Property group Grainger has been forced to restate its accounts by the
Financial Reporting Review Panel after boosting profits by classifing trading
stock as ‘investment properties’.
The property group will restate profits, reducing its earnings by £16.5m as a
result of the move.
The move comes after the property group transferred trading properties to a
Jersey trust. On transfer, the properties were reclassified as investment
properties and a gain on revaluation to market value of £23.5m was recognised in
the income statement.
IAS 40 ‘Investment property’ specified that transfers to investment property
can only be carried out where there is evidence of a change in use, which
Grainger failed to provide.
today, Grainger’s directors state that they have conducted a considered and
detailed review of all of the group’s property assets.

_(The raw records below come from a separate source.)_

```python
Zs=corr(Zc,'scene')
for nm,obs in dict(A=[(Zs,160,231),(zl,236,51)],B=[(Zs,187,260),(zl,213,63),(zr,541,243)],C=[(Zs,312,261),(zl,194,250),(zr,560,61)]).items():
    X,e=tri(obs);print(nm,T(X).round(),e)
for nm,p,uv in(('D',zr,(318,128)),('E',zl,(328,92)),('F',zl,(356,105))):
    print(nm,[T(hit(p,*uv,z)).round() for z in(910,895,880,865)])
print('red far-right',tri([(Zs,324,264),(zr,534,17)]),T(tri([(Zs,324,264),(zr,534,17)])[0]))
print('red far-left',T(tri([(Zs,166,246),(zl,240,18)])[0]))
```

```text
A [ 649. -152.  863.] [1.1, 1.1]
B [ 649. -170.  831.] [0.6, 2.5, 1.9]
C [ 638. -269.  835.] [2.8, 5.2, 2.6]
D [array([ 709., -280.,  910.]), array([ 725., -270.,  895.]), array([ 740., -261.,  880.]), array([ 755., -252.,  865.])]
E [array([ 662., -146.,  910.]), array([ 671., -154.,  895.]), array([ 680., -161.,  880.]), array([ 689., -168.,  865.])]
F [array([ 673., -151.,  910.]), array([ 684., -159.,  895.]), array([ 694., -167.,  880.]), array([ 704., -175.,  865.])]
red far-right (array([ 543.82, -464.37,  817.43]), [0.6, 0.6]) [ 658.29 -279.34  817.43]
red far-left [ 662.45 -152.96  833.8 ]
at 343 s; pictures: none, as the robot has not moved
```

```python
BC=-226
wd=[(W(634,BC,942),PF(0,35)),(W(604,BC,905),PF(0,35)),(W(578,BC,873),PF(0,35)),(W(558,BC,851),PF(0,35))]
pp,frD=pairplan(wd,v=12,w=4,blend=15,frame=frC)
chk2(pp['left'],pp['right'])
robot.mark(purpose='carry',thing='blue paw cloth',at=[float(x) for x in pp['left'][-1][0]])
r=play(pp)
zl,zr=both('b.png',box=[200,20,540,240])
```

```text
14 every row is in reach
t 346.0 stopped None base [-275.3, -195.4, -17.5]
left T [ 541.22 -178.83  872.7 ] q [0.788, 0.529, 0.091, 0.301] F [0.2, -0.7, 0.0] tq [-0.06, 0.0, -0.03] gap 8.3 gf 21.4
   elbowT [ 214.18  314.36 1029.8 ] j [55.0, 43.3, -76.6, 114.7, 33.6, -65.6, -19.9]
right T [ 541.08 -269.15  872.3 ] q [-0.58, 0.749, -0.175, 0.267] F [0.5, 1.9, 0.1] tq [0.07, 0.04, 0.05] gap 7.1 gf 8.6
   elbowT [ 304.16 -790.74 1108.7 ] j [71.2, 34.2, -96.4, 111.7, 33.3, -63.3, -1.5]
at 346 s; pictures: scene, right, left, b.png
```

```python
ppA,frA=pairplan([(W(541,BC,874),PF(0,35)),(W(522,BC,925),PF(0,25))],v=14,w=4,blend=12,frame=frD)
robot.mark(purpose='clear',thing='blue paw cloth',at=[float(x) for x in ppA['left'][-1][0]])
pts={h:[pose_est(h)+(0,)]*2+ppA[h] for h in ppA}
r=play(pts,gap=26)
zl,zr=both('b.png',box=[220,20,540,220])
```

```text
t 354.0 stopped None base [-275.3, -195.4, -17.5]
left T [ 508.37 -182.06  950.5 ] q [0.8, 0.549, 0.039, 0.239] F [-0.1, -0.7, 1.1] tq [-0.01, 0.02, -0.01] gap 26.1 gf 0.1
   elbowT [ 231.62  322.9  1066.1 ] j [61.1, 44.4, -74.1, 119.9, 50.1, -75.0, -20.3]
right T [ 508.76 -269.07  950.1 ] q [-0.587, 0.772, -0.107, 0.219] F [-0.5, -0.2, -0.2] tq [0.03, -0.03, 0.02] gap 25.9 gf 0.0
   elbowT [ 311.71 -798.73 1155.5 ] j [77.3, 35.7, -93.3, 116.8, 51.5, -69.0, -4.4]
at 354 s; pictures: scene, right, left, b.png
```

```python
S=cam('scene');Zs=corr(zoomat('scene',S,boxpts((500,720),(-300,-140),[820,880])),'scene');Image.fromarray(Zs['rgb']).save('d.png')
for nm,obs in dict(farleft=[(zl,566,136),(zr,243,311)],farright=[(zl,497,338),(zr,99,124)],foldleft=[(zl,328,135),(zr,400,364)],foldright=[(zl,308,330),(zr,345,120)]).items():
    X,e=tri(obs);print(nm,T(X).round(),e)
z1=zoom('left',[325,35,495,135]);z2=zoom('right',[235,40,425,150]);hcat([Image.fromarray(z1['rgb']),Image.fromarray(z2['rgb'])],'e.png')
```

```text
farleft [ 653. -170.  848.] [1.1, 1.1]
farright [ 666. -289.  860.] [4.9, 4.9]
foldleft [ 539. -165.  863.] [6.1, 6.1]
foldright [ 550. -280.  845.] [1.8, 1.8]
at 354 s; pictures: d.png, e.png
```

As a result of their review, the directors have concluded that, among other
findings, the properties selected for transfer to the JPUT were originally
acquired for the purpose of long term capital appreciation and rental growth
and, consequently, should always have been shown as investment property rather
than trading stock.
The error has been corrected by a prior year adjustment, restating the
opening 2006 balance sheet (i.e. at 1 October 2005) and the income statement for
the year ended 30 September 2006.
The total value of the assets reclassified in this prior year adjustment
amounts to £67m out of Grainger’s total property portfolio valued at £2.0bn at
30 September 2006. The correction results in the reduction of the 2006 reported
profit after tax by £16.5m. Together with the effect of other changes described
in the company’s announcement, the 2006 profit after tax reduces from £50.5m to
£33.5m with net assets reducing by £0.5m to £250.1m.
The Panel welcomed the action taken by the directors.